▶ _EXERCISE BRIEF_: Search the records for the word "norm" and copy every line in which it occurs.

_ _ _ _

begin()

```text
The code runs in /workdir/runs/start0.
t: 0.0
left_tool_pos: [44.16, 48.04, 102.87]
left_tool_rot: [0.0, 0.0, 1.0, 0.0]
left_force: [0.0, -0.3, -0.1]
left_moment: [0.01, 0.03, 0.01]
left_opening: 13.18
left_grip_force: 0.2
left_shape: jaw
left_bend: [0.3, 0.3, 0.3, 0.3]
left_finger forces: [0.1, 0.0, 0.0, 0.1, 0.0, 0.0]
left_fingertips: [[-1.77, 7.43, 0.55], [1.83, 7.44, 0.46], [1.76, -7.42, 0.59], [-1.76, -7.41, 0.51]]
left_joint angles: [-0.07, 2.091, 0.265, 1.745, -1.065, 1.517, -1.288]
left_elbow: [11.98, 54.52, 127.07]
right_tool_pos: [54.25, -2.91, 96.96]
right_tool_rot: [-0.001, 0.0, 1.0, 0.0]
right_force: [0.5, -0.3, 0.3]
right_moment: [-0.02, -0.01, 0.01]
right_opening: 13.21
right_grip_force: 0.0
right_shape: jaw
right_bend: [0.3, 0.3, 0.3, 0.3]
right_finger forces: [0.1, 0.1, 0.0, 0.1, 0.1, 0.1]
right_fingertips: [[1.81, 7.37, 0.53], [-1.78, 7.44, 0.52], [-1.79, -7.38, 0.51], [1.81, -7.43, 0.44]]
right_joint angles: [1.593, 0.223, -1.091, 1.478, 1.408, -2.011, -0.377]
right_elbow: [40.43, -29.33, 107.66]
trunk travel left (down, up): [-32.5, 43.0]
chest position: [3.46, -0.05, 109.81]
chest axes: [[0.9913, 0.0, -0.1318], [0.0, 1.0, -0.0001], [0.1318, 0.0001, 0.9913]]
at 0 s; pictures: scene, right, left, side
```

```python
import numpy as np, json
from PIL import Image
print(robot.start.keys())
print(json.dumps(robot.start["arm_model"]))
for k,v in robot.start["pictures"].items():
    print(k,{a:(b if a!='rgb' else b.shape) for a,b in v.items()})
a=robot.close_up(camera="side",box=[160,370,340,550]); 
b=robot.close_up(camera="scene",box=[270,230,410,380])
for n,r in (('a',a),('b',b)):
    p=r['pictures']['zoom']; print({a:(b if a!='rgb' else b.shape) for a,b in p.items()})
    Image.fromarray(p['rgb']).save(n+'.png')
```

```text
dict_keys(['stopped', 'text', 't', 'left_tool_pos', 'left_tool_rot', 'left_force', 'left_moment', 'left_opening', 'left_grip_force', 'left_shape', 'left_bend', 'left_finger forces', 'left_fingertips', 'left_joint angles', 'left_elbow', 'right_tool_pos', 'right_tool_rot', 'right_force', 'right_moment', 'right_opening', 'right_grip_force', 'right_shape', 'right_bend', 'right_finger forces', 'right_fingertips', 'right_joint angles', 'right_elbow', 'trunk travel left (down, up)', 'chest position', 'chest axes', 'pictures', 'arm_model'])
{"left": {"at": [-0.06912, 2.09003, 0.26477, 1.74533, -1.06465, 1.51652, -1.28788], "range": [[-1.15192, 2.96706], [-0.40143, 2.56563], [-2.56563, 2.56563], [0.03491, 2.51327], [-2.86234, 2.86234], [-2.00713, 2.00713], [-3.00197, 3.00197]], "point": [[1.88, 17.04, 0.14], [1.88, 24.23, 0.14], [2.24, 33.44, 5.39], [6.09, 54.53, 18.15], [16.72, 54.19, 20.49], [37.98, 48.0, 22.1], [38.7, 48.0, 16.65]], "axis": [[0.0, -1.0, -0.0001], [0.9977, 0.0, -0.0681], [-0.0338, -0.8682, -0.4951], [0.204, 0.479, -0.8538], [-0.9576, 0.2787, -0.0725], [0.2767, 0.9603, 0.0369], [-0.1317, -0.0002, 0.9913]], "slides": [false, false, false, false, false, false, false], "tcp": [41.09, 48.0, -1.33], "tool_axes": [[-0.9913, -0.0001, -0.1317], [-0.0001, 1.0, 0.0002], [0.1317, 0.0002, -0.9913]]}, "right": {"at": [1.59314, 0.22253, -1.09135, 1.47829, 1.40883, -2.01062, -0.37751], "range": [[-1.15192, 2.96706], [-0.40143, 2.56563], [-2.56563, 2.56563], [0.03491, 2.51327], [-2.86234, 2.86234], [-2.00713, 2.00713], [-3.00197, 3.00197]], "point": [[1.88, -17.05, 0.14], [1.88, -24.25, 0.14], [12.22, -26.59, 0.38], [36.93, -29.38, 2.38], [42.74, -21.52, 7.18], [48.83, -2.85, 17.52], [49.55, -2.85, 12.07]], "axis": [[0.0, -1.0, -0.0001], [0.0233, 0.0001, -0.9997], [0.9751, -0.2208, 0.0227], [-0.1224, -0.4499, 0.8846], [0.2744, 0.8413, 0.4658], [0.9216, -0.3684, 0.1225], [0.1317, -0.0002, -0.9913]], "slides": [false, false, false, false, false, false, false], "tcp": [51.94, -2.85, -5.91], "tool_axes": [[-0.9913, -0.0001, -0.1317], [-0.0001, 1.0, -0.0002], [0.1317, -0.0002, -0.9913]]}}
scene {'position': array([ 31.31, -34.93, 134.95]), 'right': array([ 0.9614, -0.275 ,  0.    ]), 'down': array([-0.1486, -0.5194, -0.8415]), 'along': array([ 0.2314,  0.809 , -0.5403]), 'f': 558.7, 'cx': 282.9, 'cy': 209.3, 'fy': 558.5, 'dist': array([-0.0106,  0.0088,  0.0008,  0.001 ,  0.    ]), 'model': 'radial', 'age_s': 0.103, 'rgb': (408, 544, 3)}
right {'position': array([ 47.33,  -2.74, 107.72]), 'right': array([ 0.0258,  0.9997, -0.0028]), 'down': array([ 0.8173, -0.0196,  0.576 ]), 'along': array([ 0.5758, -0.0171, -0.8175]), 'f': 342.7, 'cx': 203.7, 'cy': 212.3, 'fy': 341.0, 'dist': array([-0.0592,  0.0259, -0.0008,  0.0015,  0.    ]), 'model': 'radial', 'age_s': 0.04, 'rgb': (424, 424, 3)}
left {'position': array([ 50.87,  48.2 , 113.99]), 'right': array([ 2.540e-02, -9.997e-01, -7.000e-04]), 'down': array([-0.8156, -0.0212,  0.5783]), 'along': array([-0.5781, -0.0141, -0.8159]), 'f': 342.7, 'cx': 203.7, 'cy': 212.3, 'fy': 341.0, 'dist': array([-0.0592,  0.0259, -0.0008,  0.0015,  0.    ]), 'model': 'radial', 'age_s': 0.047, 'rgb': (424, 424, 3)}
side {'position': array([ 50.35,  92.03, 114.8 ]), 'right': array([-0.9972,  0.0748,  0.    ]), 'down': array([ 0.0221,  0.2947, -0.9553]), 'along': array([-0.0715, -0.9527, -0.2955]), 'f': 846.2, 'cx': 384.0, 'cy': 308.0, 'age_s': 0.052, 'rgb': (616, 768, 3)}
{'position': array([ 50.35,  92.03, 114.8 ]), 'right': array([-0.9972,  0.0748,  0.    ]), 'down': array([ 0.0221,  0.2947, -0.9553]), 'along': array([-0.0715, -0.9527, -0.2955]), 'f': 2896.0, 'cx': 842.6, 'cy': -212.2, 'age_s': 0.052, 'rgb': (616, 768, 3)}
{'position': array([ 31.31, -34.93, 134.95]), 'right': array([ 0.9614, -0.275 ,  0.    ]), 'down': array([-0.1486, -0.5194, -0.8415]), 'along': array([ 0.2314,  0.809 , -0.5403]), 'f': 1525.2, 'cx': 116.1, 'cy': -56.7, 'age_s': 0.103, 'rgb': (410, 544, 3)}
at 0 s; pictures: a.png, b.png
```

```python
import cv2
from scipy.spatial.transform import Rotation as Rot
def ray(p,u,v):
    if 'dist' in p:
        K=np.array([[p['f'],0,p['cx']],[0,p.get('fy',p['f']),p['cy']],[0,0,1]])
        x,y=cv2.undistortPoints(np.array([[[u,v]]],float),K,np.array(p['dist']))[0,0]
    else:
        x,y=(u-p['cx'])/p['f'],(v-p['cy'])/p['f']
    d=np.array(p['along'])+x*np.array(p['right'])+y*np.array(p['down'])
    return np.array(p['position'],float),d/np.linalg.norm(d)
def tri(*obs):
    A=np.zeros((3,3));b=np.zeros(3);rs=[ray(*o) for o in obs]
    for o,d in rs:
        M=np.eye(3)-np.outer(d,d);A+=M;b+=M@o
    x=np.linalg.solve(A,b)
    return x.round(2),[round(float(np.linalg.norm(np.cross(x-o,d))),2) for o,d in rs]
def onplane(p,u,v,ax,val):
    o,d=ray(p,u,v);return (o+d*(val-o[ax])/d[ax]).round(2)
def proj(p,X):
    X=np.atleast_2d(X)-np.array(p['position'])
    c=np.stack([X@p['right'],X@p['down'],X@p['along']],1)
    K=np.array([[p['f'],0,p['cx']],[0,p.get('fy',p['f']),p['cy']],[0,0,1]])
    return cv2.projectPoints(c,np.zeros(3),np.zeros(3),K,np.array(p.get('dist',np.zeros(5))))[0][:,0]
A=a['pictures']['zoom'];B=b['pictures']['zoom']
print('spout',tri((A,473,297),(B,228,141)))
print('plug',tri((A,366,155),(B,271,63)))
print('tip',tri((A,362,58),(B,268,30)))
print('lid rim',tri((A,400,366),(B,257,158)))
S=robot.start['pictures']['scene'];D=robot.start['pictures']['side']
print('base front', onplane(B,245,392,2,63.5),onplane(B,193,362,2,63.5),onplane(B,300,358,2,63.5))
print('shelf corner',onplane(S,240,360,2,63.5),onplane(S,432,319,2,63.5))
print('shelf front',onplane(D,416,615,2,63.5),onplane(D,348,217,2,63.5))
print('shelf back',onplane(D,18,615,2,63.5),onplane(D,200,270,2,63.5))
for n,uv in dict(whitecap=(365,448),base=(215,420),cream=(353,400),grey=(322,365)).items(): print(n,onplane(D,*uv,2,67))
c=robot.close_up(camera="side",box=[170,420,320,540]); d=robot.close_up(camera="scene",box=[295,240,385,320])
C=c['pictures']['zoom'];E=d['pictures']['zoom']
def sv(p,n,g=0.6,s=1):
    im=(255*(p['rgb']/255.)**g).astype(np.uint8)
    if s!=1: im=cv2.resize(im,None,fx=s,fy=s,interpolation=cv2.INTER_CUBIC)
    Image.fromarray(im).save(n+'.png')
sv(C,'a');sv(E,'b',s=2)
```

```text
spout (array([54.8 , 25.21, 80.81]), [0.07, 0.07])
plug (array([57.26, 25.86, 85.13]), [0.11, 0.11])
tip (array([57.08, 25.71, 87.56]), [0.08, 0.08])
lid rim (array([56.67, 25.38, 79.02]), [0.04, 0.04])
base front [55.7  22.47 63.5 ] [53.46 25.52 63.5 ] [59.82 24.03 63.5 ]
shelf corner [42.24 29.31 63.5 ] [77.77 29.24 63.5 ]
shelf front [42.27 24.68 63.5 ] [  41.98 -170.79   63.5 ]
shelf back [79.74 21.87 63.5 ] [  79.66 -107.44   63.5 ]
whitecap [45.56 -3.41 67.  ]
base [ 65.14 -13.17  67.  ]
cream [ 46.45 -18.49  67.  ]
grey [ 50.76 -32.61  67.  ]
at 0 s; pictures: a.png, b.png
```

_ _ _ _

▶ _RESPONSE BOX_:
    return np.array(p['position'],float),d/np.linalg.norm(d)
    return x.round(2),[round(float(np.linalg.norm(np.cross(x-o,d))),2) for o,d in rs]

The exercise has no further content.